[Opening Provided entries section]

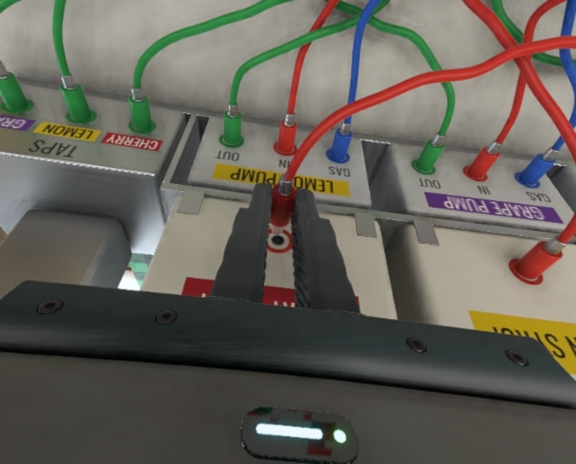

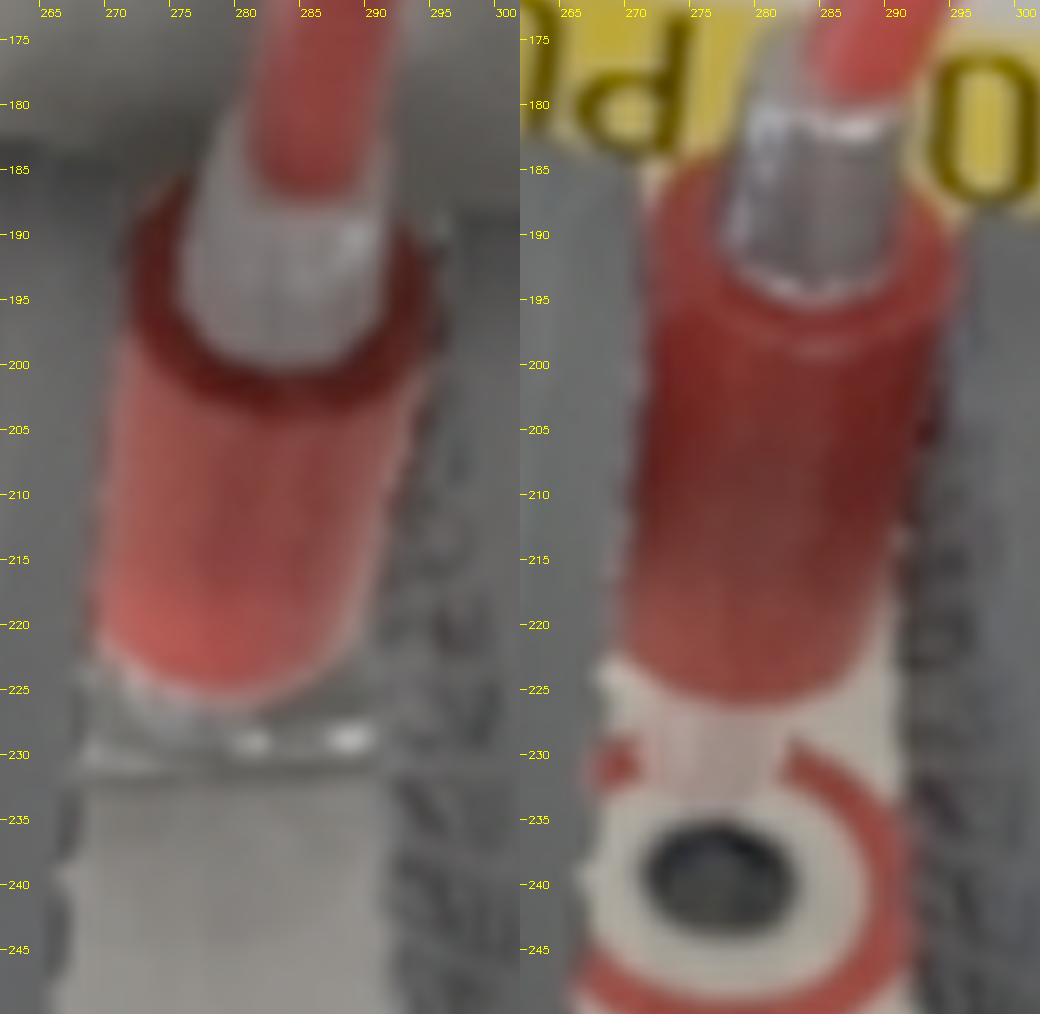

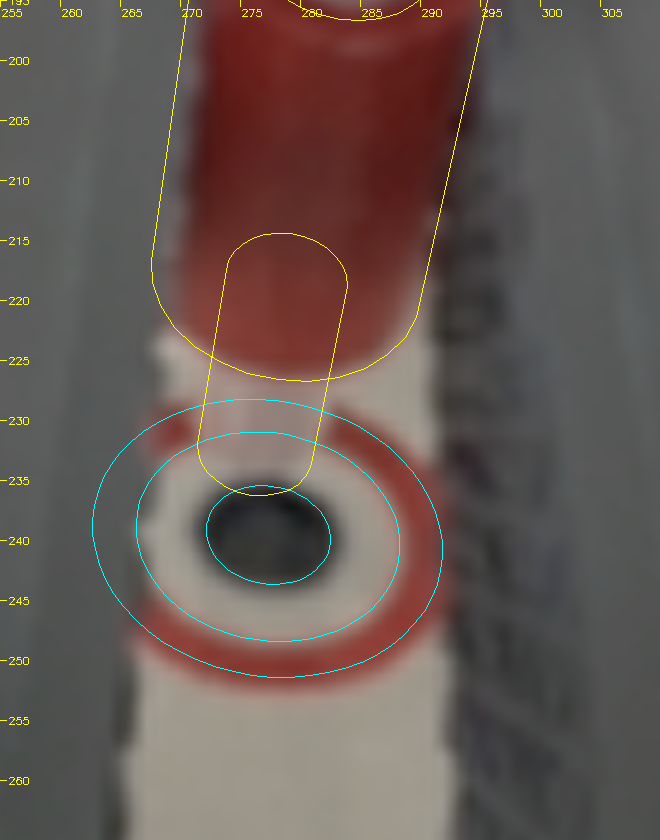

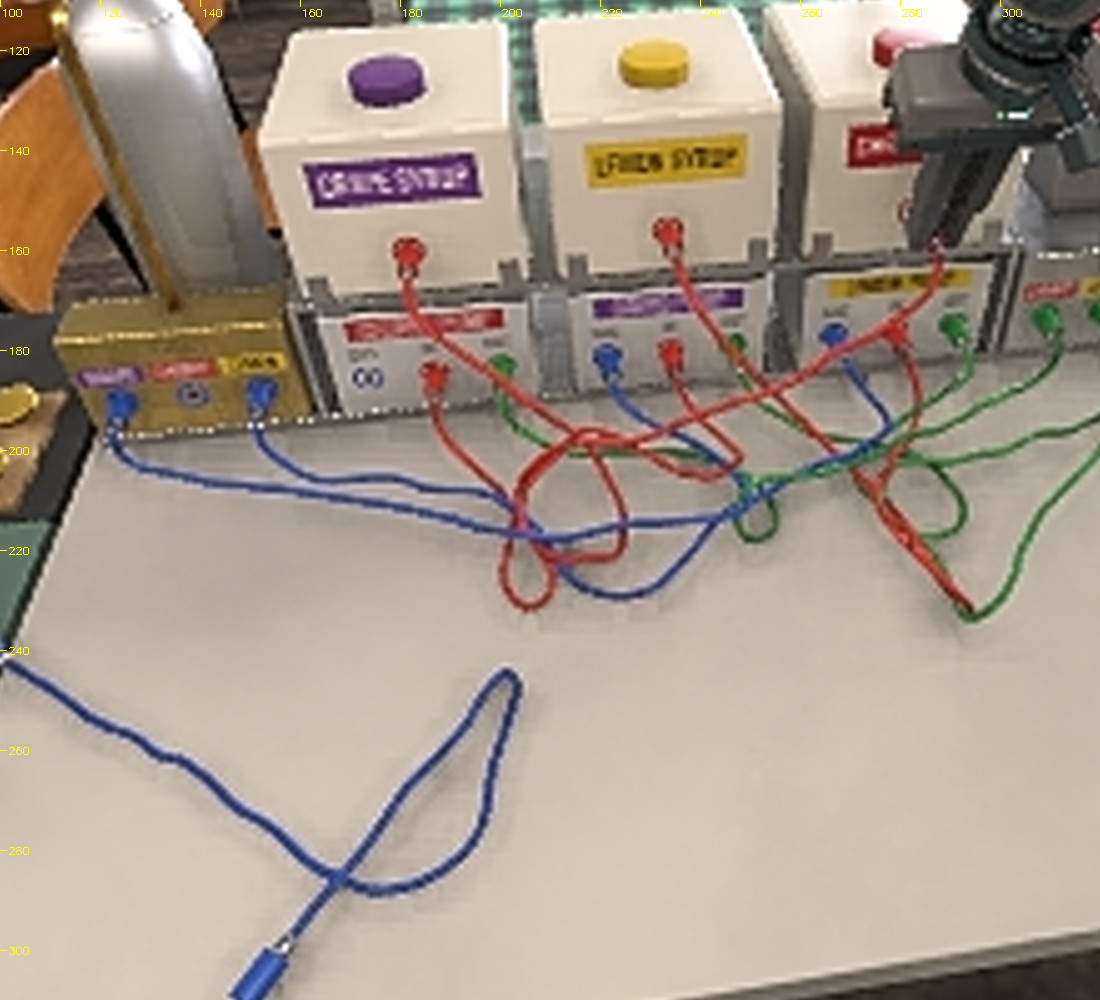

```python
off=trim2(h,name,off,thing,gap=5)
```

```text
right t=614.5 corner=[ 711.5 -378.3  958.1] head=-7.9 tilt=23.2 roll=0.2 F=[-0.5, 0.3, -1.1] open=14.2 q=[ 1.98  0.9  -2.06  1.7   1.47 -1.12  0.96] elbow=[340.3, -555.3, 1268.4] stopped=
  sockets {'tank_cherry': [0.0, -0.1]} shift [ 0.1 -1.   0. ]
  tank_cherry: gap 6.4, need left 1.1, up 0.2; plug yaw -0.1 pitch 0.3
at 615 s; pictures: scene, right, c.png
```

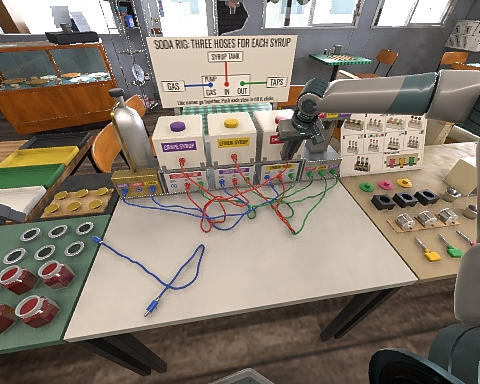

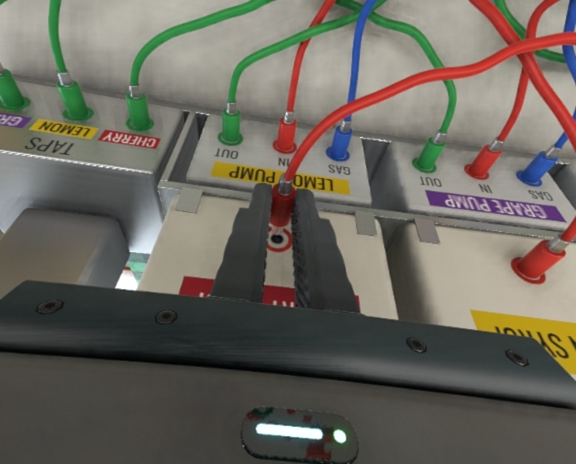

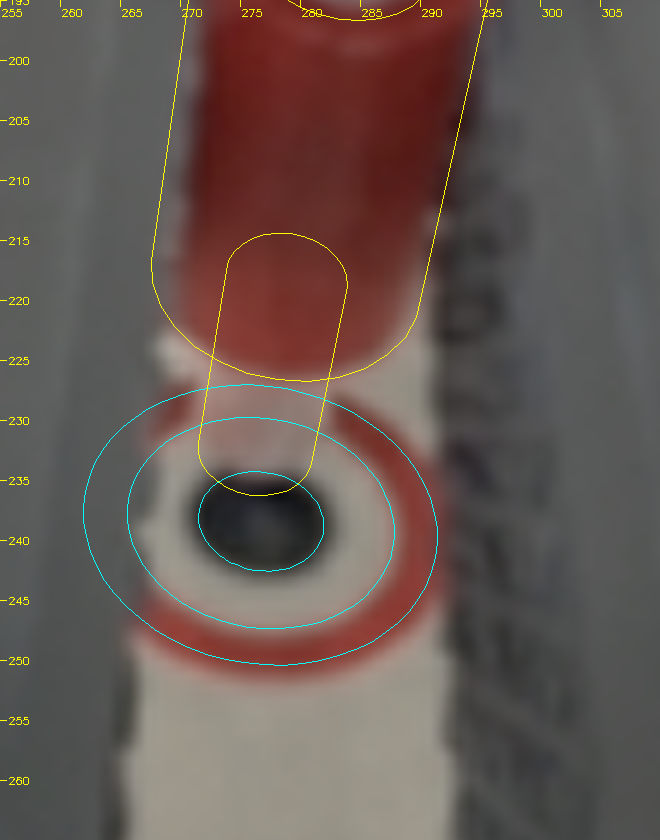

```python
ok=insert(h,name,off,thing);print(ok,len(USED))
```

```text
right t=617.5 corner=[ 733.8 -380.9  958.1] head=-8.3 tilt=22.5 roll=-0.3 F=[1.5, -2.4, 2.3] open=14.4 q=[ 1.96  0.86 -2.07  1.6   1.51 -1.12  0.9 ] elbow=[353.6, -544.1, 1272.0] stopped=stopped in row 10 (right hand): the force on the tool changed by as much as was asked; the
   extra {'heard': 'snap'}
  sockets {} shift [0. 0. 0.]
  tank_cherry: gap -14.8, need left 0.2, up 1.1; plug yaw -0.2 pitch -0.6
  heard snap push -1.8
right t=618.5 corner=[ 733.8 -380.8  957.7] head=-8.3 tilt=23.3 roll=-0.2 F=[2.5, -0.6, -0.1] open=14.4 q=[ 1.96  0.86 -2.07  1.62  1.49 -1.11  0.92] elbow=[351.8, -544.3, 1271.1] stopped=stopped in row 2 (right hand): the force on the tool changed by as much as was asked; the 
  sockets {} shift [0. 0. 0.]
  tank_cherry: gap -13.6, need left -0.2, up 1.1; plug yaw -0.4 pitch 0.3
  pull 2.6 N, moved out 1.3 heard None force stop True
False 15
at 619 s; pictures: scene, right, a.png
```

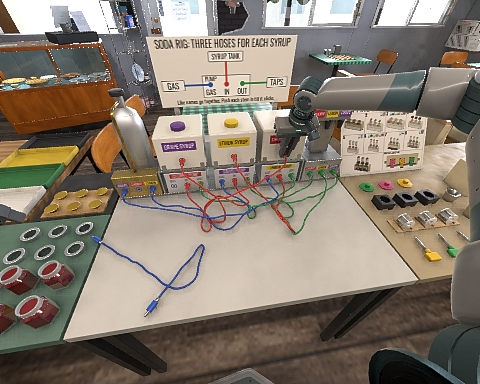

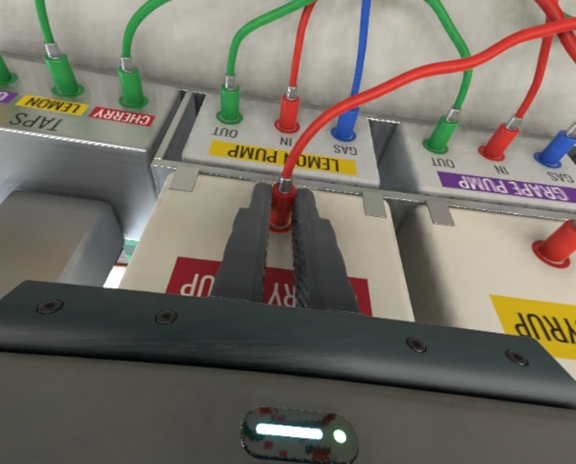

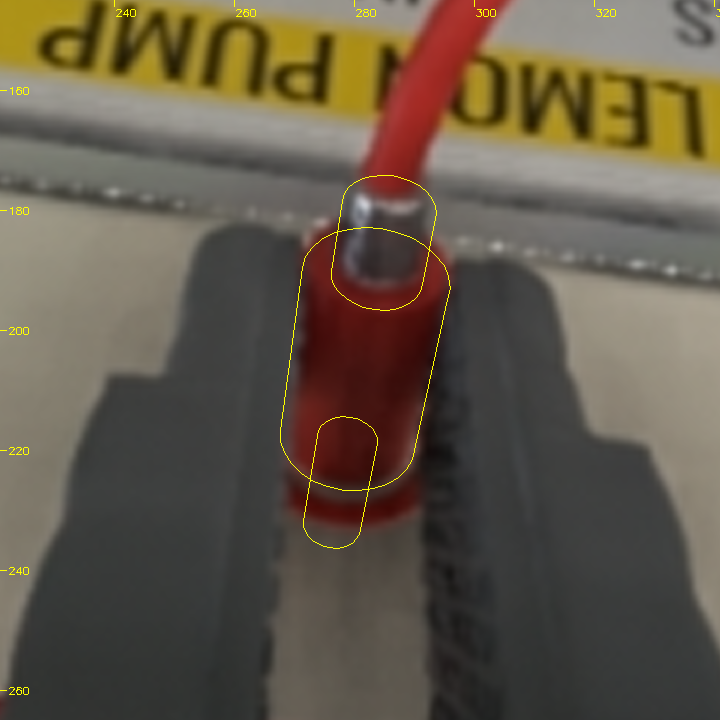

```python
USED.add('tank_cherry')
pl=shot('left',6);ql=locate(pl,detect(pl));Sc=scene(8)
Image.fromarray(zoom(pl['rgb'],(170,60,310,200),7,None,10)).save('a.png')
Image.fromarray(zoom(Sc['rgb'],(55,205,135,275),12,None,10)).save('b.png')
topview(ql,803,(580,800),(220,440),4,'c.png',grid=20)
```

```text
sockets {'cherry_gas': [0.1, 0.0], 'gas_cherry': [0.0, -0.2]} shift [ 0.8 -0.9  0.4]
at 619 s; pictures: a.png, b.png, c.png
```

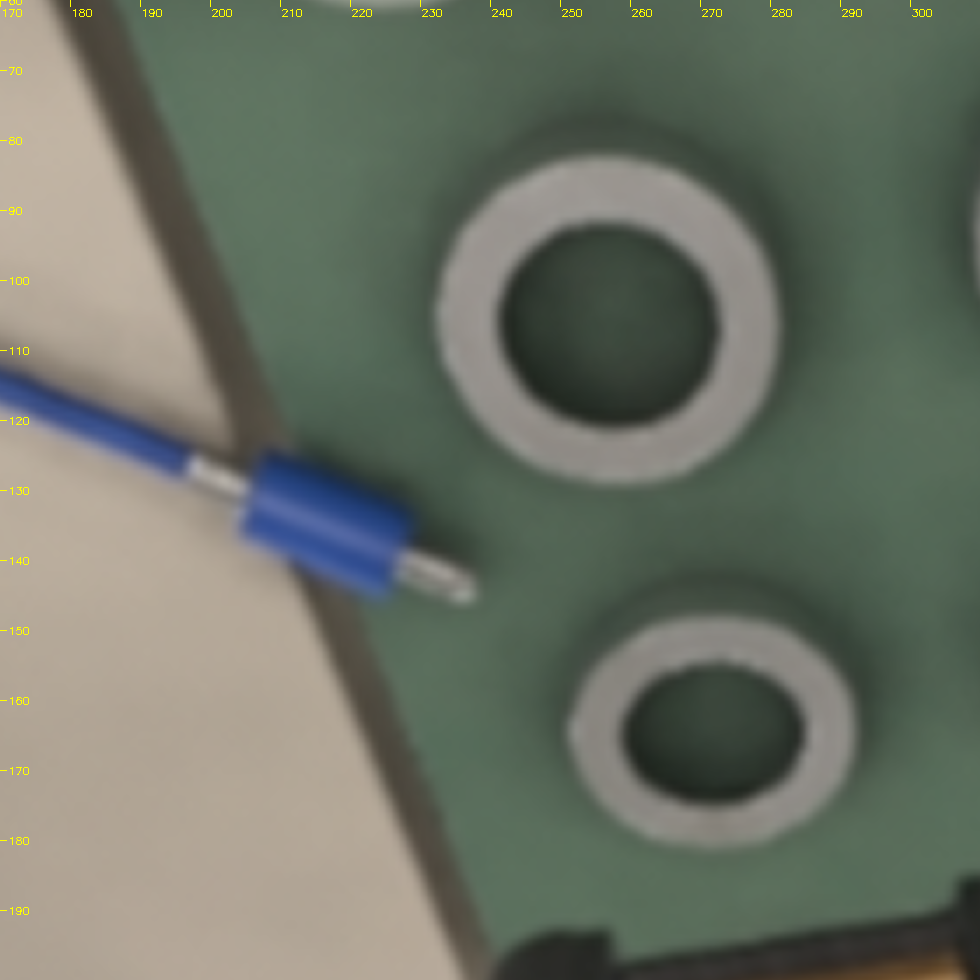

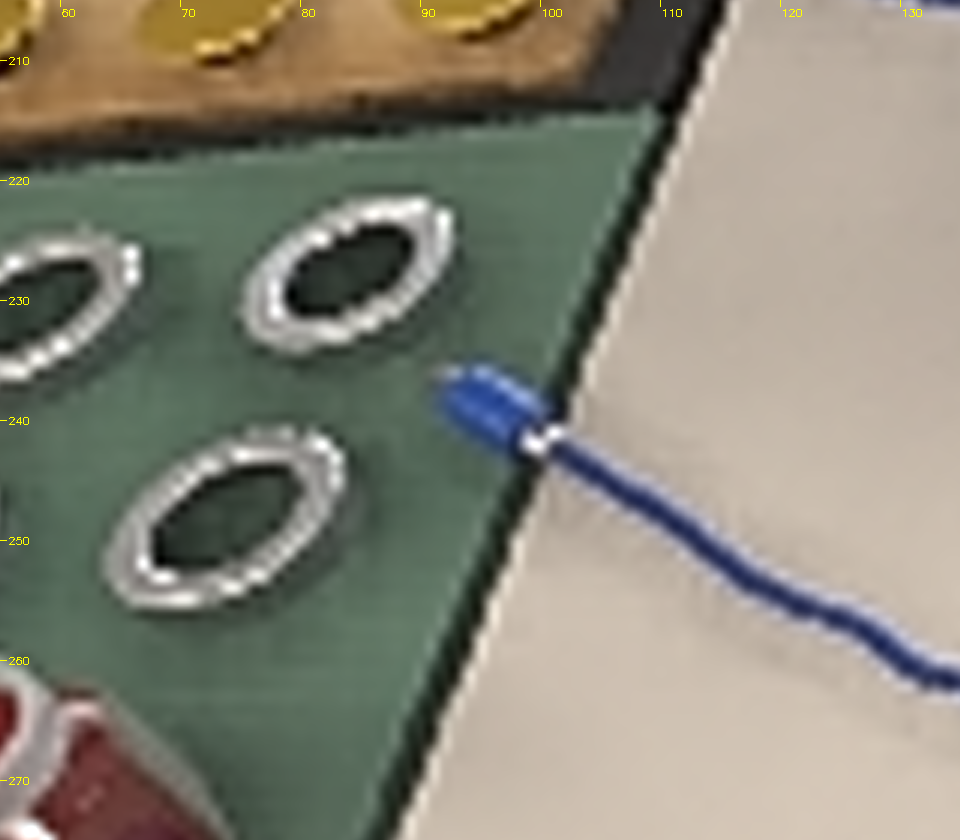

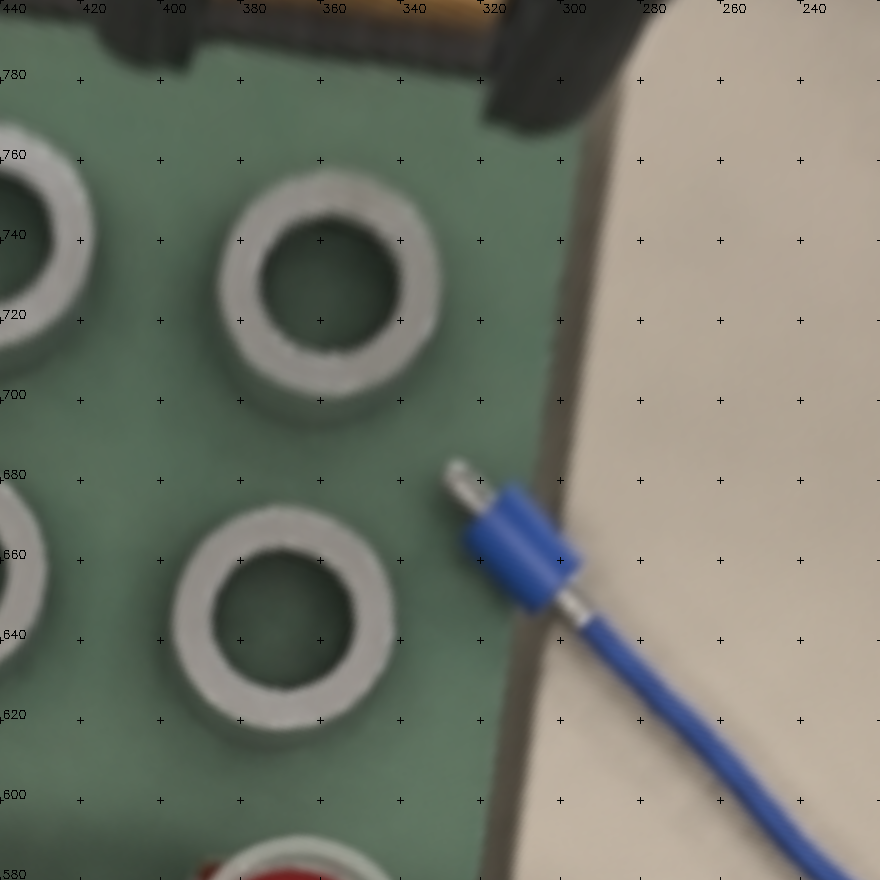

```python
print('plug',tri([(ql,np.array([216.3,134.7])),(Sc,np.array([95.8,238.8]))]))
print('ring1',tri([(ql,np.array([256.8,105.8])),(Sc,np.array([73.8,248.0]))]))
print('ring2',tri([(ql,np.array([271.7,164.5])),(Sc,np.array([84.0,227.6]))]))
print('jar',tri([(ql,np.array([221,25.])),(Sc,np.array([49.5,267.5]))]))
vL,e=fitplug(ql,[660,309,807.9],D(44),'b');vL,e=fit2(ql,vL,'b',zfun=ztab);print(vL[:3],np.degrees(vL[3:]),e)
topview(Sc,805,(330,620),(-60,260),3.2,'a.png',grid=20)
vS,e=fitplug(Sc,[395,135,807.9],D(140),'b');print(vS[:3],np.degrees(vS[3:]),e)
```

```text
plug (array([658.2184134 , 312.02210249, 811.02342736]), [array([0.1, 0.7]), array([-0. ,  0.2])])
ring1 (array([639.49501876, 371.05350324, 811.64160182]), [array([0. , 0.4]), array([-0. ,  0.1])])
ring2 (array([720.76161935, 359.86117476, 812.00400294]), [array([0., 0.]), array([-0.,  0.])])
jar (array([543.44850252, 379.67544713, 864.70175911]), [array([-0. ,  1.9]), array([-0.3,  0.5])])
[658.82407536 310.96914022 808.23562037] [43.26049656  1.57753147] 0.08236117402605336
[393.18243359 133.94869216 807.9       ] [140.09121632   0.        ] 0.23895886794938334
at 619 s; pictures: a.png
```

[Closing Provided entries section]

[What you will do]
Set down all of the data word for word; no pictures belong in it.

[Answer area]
```python
off=trim2(h,name,off,thing,gap=5)
```

```text
right t=614.5 corner=[ 711.5 -378.3  958.1] head=-7.9 tilt=23.2 roll=0.2 F=[-0.5, 0.3, -1.1] open=14.2 q=[ 1.98  0.9  -2.06  1.7   1.47 -1.12  0.96] elbow=[340.3, -555.3, 1268.4] stopped=
  sockets {'tank_cherry': [0.0, -0.1]} shift [ 0.1 -1.   0. ]
  tank_cherry: gap 6.4, need left 1.1, up 0.2; plug yaw -0.1 pitch 0.3
at 615 s; pictures: scene, right, c.png
```




```python
ok=insert(h,name,off,thing);print(ok,len(USED))
```

```text
right t=617.5 corner=[ 733.8 -380.9  958.1] head=-8.3 tilt=22.5 roll=-0.3 F=[1.5, -2.4, 2.3] open=14.4 q=[ 1.96  0.86 -2.07  1.6   1.51 -1.12  0.9 ] elbow=[353.6, -544.1, 1272.0] stopped=stopped in row 10 (right hand): the force on the tool changed by as much as was asked; the
   extra {'heard': 'snap'}
  sockets {} shift [0. 0. 0.]
  tank_cherry: gap -14.8, need left 0.2, up 1.1; plug yaw -0.2 pitch -0.6
  heard snap push -1.8
right t=618.5 corner=[ 733.8 -380.8  957.7] head=-8.3 tilt=23.3 roll=-0.2 F=[2.5, -0.6, -0.1] open=14.4 q=[ 1.96  0.86 -2.07  1.62  1.49 -1.11  0.92] elbow=[351.8, -544.3, 1271.1] stopped=stopped in row 2 (right hand): the force on the tool changed by as much as was asked; the 
  sockets {} shift [0. 0. 0.]
  tank_cherry: gap -13.6, need left -0.2, up 1.1; plug yaw -0.4 pitch 0.3
  pull 2.6 N, moved out 1.3 heard None force stop True
False 15
at 619 s; pictures: scene, right, a.png
```




```python
USED.add('tank_cherry')
pl=shot('left',6);ql=locate(pl,detect(pl));Sc=scene(8)
Image.fromarray(zoom(pl['rgb'],(170,60,310,200),7,None,10)).save('a.png')
Image.fromarray(zoom(Sc['rgb'],(55,205,135,275),12,None,10)).save('b.png')
topview(ql,803,(580,800),(220,440),4,'c.png',grid=20)
```

```text
sockets {'cherry_gas': [0.1, 0.0], 'gas_cherry': [0.0, -0.2]} shift [ 0.8 -0.9  0.4]
at 619 s; pictures: a.png, b.png, c.png
```




```python
print('plug',tri([(ql,np.array([216.3,134.7])),(Sc,np.array([95.8,238.8]))]))
print('ring1',tri([(ql,np.array([256.8,105.8])),(Sc,np.array([73.8,248.0]))]))
print('ring2',tri([(ql,np.array([271.7,164.5])),(Sc,np.array([84.0,227.6]))]))
print('jar',tri([(ql,np.array([221,25.])),(Sc,np.array([49.5,267.5]))]))
vL,e=fitplug(ql,[660,309,807.9],D(44),'b');vL,e=fit2(ql,vL,'b',zfun=ztab);print(vL[:3],np.degrees(vL[3:]),e)
topview(Sc,805,(330,620),(-60,260),3.2,'a.png',grid=20)
vS,e=fitplug(Sc,[395,135,807.9],D(140),'b');print(vS[:3],np.degrees(vS[3:]),e)
```

```text
plug (array([658.2184134 , 312.02210249, 811.02342736]), [array([0.1, 0.7]), array([-0. ,  0.2])])
ring1 (array([639.49501876, 371.05350324, 811.64160182]), [array([0. , 0.4]), array([-0. ,  0.1])])
ring2 (array([720.76161935, 359.86117476, 812.00400294]), [array([0., 0.]), array([-0.,  0.])])
jar (array([543.44850252, 379.67544713, 864.70175911]), [array([-0. ,  1.9]), array([-0.3,  0.5])])
[658.82407536 310.96914022 808.23562037] [43.26049656  1.57753147] 0.08236117402605336
[393.18243359 133.94869216 807.9       ] [140.09121632   0.        ] 0.23895886794938334
at 619 s; pictures: a.png
```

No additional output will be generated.